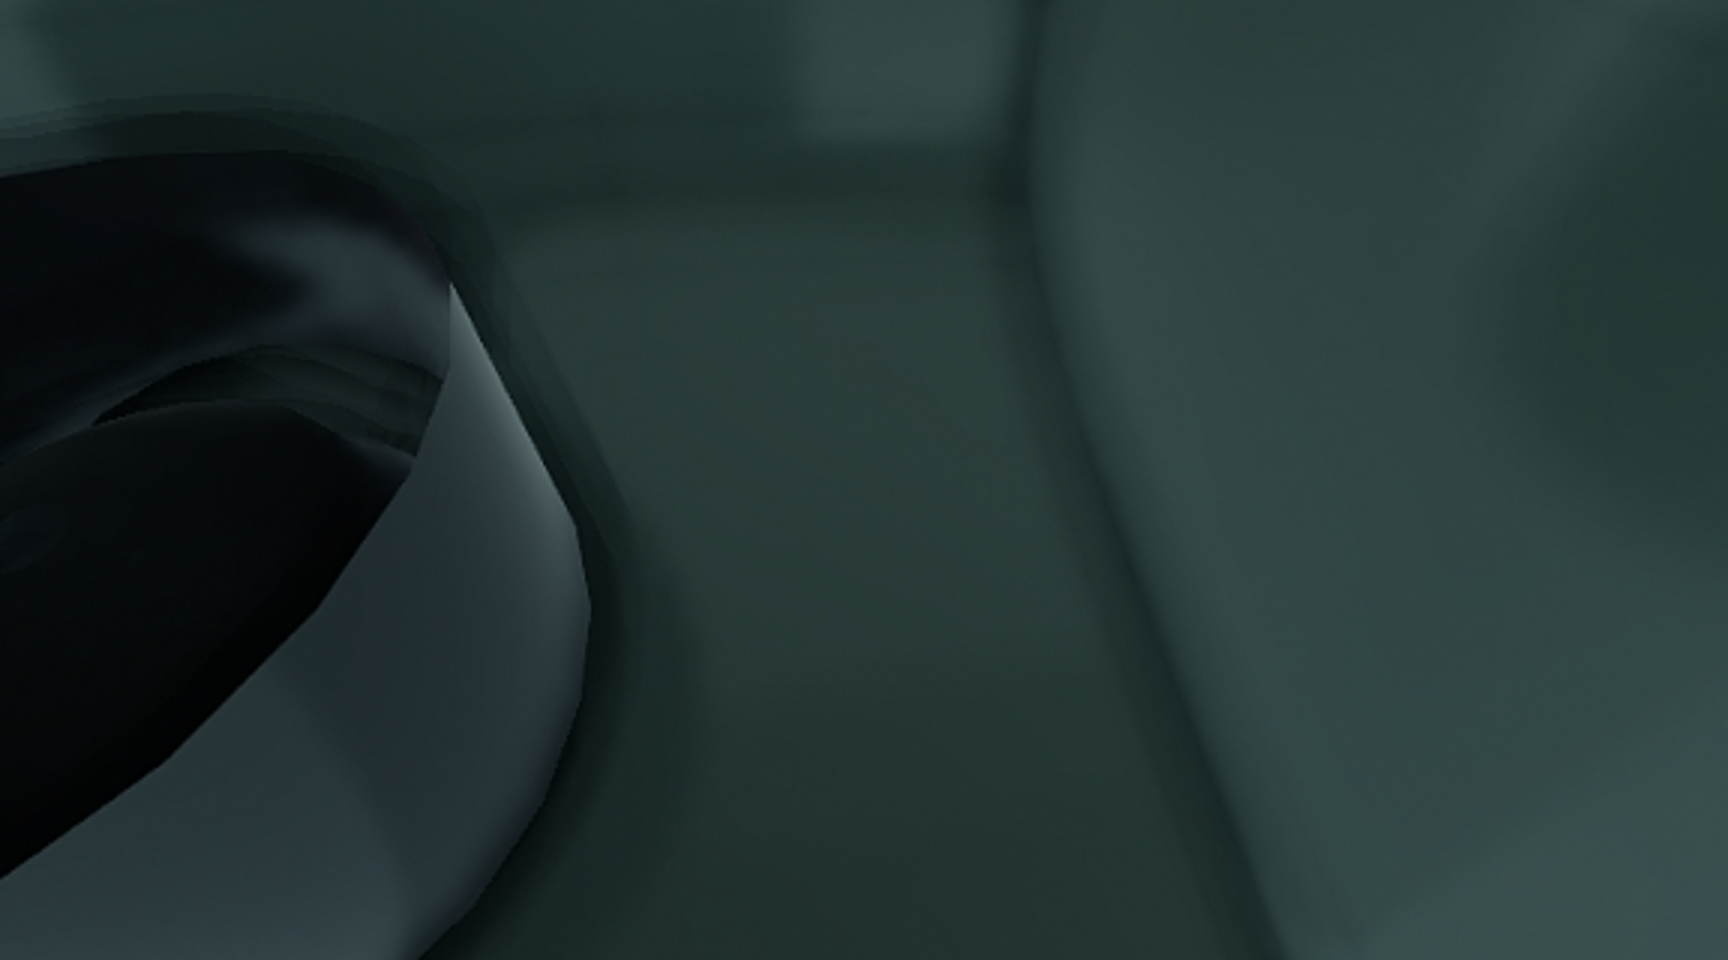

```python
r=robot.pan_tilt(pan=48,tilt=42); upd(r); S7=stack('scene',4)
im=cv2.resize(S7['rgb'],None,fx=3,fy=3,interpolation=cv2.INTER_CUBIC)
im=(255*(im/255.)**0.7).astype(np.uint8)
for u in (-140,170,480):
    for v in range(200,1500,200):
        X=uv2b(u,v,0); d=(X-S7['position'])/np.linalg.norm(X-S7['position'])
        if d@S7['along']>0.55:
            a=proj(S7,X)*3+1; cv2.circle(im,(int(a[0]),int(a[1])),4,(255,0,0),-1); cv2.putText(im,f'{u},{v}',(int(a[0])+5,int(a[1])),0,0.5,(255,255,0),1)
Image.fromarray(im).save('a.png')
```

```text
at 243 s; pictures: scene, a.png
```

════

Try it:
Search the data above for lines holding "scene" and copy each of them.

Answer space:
r=robot.pan_tilt(pan=48,tilt=42); upd(r); S7=stack('scene',4)
at 243 s; pictures: scene, a.png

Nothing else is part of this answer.